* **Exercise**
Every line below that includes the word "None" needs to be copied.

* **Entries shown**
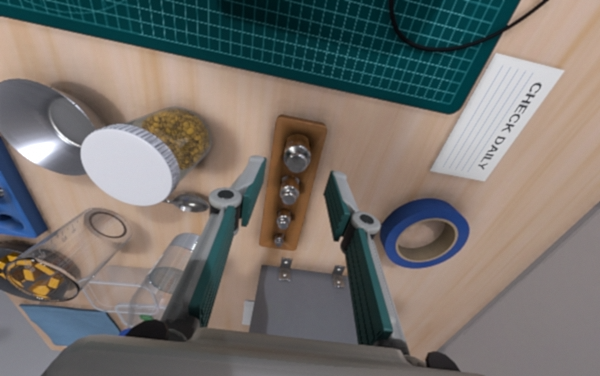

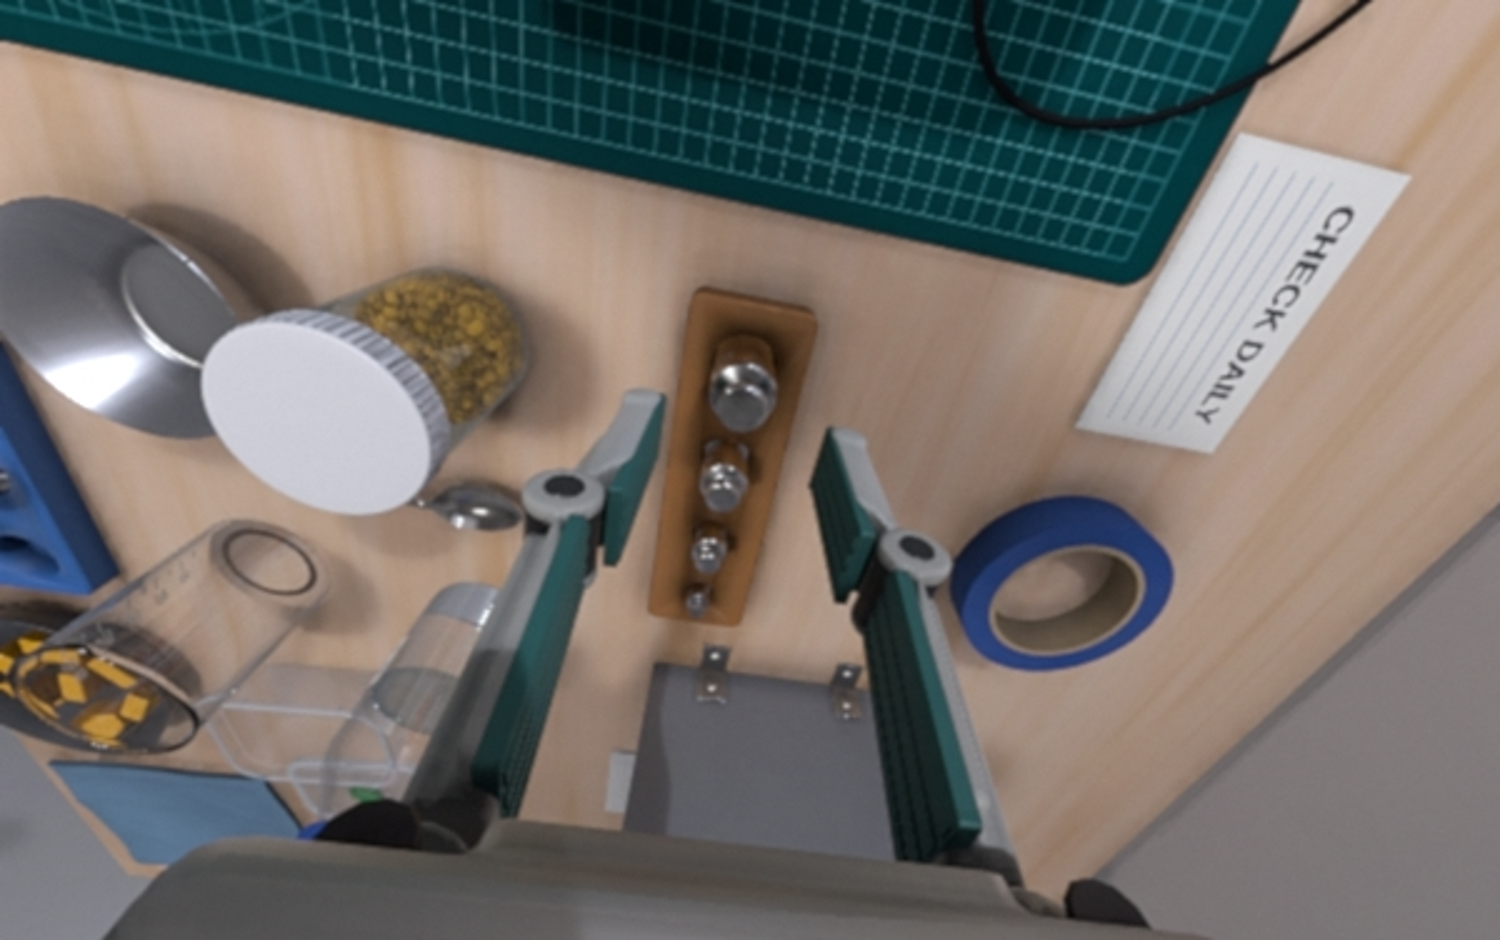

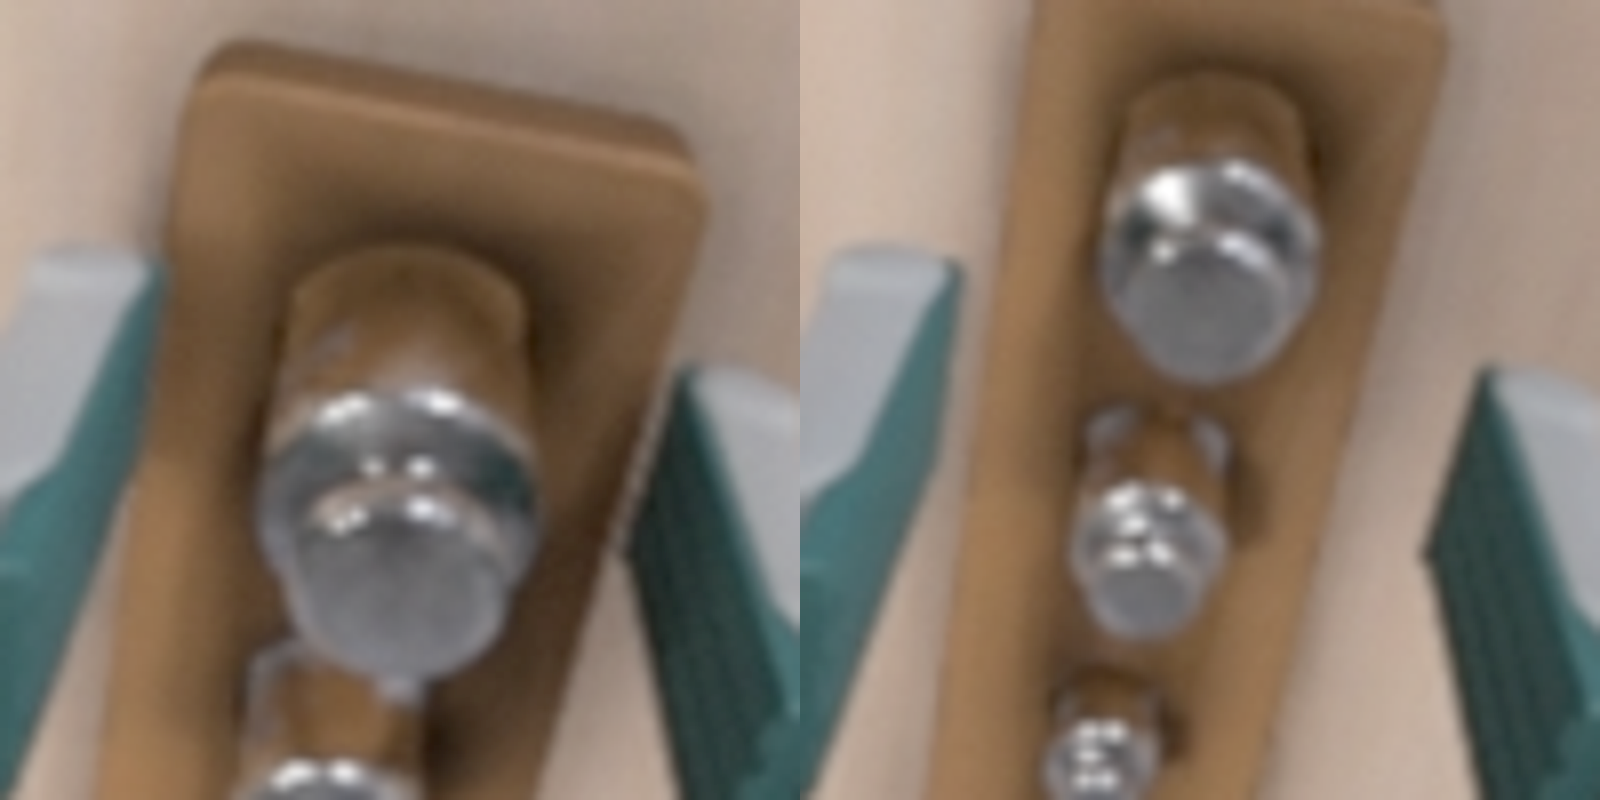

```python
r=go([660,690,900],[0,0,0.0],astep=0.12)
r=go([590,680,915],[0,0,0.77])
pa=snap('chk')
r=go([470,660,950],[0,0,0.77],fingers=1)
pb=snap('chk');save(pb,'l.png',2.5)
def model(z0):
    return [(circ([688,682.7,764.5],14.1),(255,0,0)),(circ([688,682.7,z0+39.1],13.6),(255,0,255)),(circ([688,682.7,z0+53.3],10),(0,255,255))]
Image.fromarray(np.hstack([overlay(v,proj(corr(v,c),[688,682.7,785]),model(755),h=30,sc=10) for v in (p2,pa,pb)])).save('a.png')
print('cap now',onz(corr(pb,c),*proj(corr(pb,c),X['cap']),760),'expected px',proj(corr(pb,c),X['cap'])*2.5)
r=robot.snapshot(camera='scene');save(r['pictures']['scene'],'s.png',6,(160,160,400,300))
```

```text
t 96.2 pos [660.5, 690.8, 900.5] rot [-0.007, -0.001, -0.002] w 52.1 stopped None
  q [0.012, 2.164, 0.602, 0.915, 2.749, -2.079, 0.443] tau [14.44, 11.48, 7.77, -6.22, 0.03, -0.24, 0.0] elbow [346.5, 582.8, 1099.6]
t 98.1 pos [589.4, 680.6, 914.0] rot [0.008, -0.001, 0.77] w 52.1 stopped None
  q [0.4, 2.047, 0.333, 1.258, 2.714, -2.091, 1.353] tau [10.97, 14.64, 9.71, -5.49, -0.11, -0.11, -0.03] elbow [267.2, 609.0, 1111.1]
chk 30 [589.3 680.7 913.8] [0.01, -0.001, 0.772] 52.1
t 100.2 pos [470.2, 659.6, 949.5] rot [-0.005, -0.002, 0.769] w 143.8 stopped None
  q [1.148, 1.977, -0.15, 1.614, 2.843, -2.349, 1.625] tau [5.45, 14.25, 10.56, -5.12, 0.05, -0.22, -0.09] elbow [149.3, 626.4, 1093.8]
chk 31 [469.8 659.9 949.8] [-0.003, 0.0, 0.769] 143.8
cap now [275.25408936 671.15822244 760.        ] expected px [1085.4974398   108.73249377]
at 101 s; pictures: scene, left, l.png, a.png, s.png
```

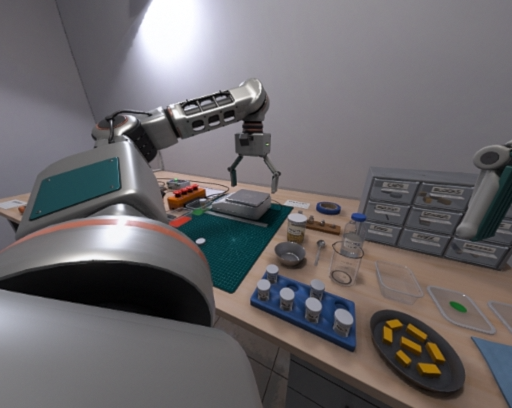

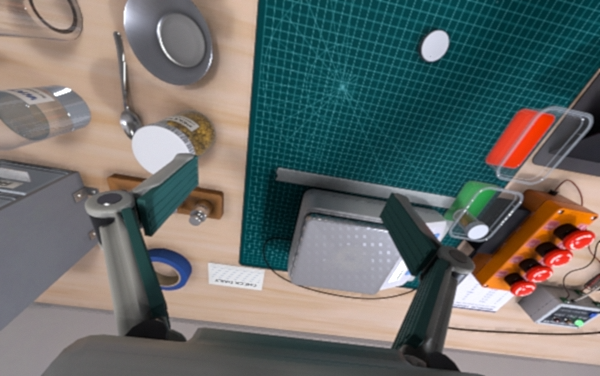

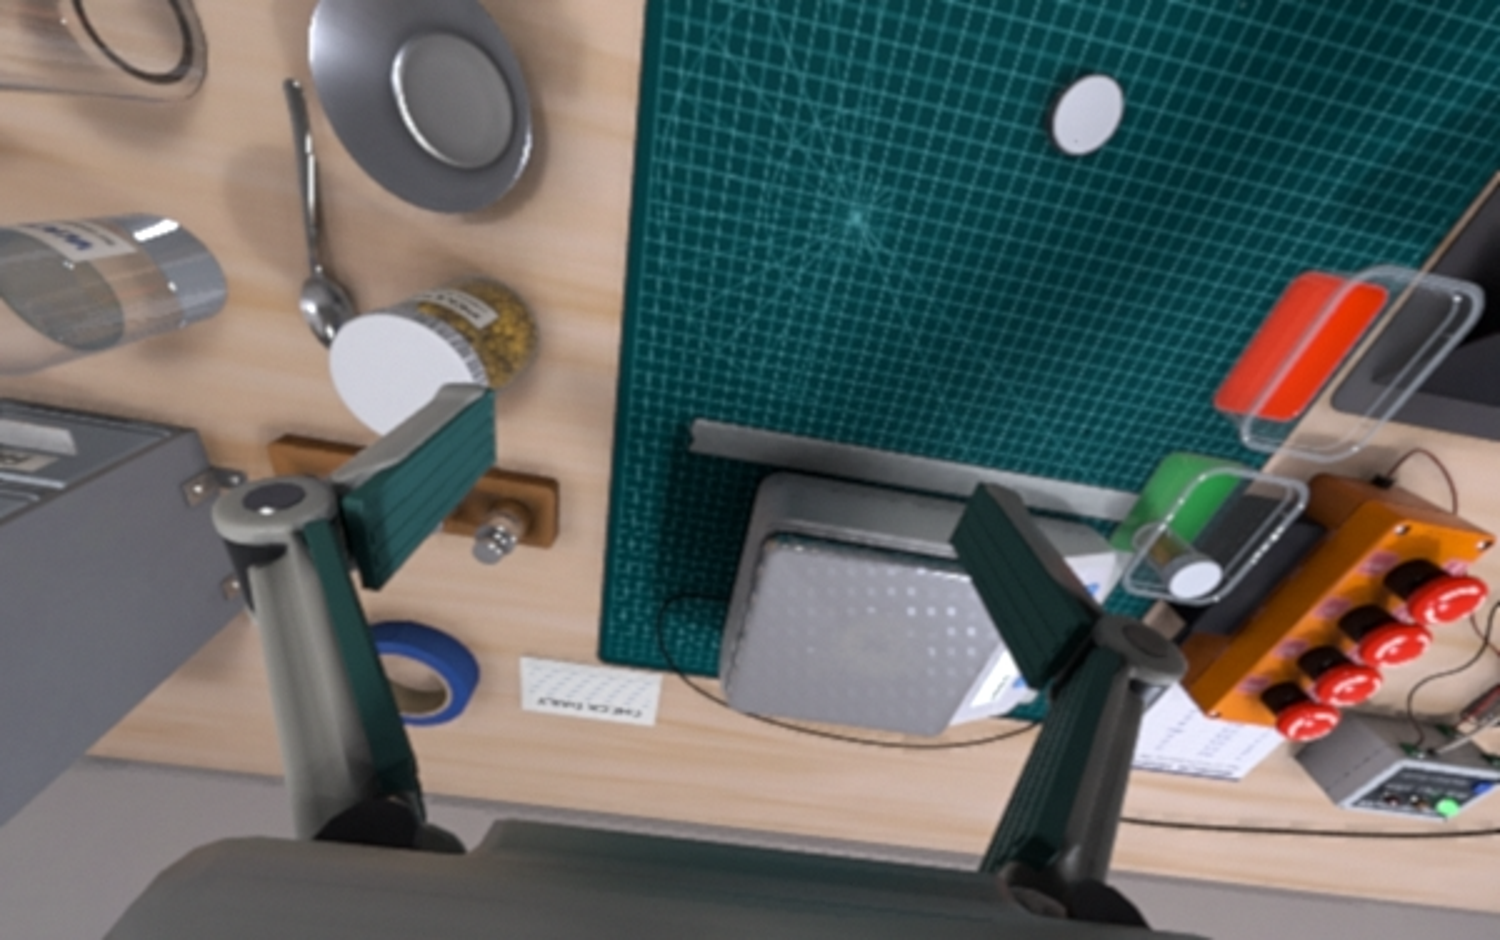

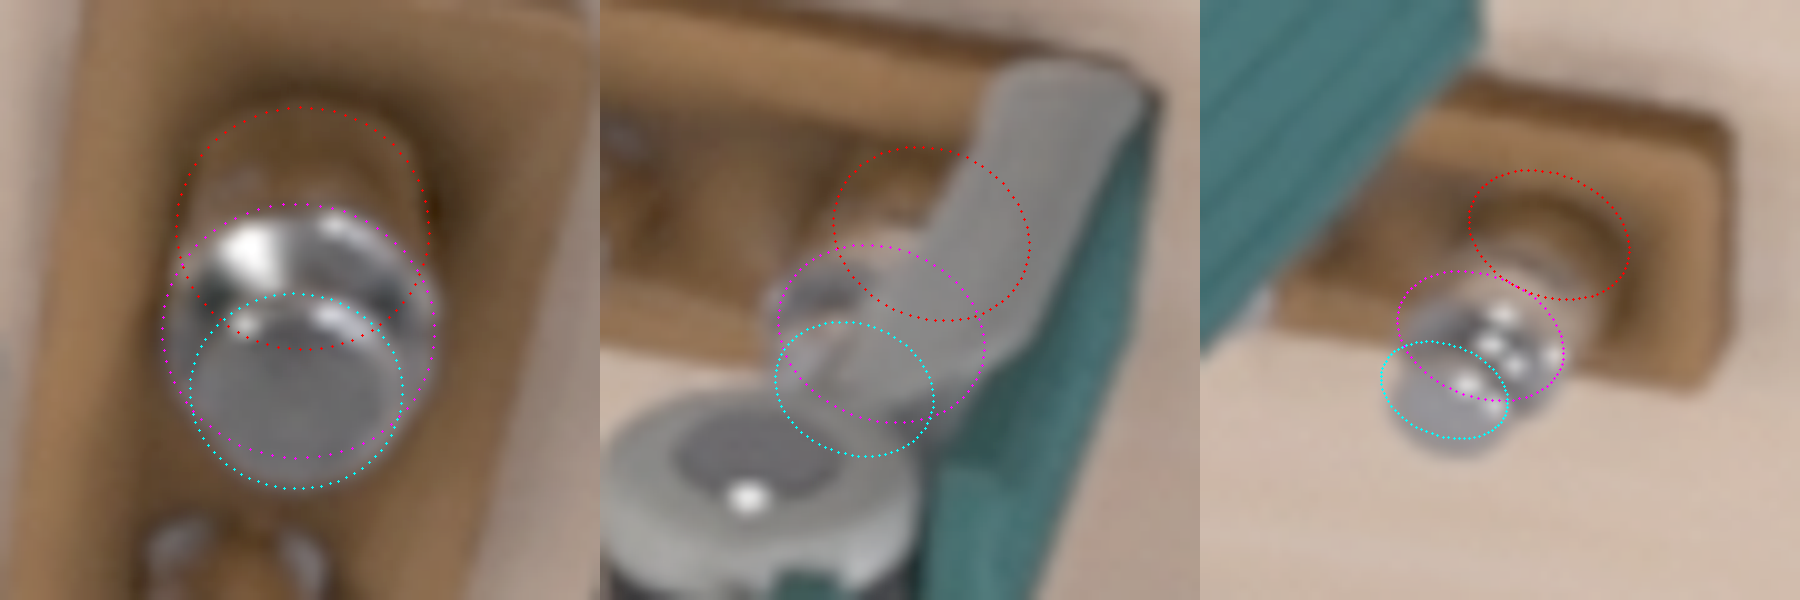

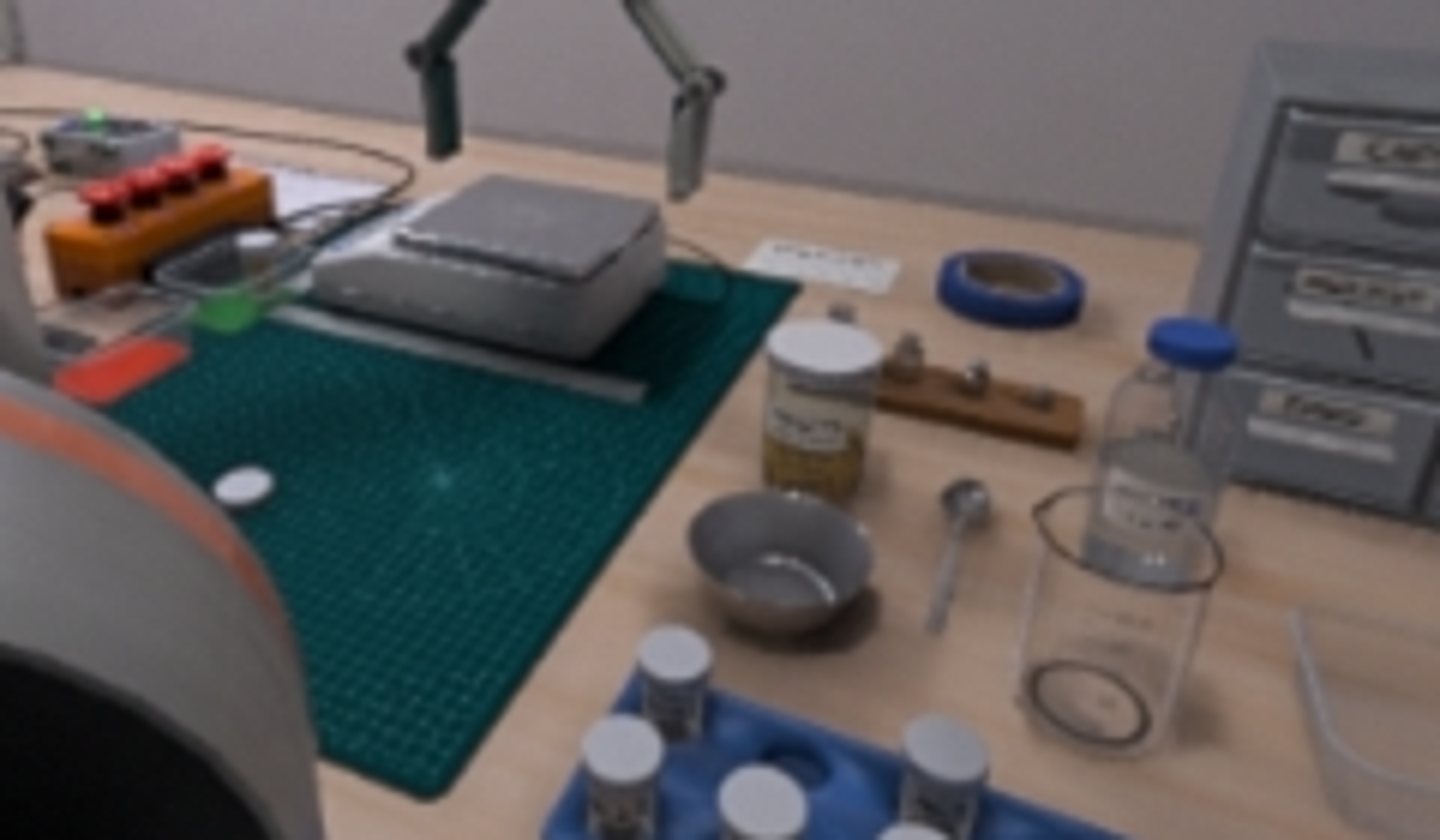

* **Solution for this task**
t 96.2 pos [660.5, 690.8, 900.5] rot [-0.007, -0.001, -0.002] w 52.1 stopped None
t 98.1 pos [589.4, 680.6, 914.0] rot [0.008, -0.001, 0.77] w 52.1 stopped None
t 100.2 pos [470.2, 659.6, 949.5] rot [-0.005, -0.002, 0.769] w 143.8 stopped None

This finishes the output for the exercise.